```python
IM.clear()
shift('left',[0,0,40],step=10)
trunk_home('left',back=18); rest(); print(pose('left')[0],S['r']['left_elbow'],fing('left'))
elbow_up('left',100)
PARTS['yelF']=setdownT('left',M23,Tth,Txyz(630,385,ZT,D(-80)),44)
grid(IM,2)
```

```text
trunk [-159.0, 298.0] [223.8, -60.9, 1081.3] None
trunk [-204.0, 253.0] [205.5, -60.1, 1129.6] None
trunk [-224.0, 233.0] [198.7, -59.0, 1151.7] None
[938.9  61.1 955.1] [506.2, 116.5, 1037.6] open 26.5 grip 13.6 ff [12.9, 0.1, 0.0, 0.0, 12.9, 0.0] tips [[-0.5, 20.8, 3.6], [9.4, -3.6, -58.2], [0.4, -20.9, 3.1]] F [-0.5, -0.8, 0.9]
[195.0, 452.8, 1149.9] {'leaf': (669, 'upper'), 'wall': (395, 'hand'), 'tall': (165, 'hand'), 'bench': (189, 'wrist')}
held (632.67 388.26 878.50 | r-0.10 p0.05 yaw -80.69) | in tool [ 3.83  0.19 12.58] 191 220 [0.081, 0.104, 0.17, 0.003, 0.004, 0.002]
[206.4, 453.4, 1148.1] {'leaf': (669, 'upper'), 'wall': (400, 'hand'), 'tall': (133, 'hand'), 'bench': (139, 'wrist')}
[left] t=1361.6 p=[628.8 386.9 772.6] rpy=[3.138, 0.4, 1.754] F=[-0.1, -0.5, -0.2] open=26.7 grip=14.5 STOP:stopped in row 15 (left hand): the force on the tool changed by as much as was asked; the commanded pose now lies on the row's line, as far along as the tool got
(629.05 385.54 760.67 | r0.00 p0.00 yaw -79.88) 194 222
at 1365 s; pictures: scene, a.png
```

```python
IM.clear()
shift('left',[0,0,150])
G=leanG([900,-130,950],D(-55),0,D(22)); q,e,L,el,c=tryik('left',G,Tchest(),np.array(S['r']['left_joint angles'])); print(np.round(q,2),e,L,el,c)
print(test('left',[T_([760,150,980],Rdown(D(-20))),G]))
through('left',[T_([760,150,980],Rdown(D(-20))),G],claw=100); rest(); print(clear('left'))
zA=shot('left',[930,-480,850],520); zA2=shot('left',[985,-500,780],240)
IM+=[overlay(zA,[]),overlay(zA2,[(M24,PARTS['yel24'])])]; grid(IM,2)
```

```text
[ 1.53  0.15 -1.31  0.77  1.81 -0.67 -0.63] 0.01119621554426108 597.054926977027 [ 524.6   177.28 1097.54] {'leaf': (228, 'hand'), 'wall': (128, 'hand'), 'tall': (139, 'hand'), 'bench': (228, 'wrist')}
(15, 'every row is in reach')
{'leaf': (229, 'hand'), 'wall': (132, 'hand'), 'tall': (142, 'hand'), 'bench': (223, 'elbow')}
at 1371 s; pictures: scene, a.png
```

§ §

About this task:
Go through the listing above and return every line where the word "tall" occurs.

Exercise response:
[195.0, 452.8, 1149.9] {'leaf': (669, 'upper'), 'wall': (395, 'hand'), 'tall': (165, 'hand'), 'bench': (189, 'wrist')}
[206.4, 453.4, 1148.1] {'leaf': (669, 'upper'), 'wall': (400, 'hand'), 'tall': (133, 'hand'), 'bench': (139, 'wrist')}
[ 1.53  0.15 -1.31  0.77  1.81 -0.67 -0.63] 0.01119621554426108 597.054926977027 [ 524.6   177.28 1097.54] {'leaf': (228, 'hand'), 'wall': (128, 'hand'), 'tall': (139, 'hand'), 'bench': (228, 'wrist')}
{'leaf': (229, 'hand'), 'wall': (132, 'hand'), 'tall': (142, 'hand'), 'bench': (223, 'elbow')}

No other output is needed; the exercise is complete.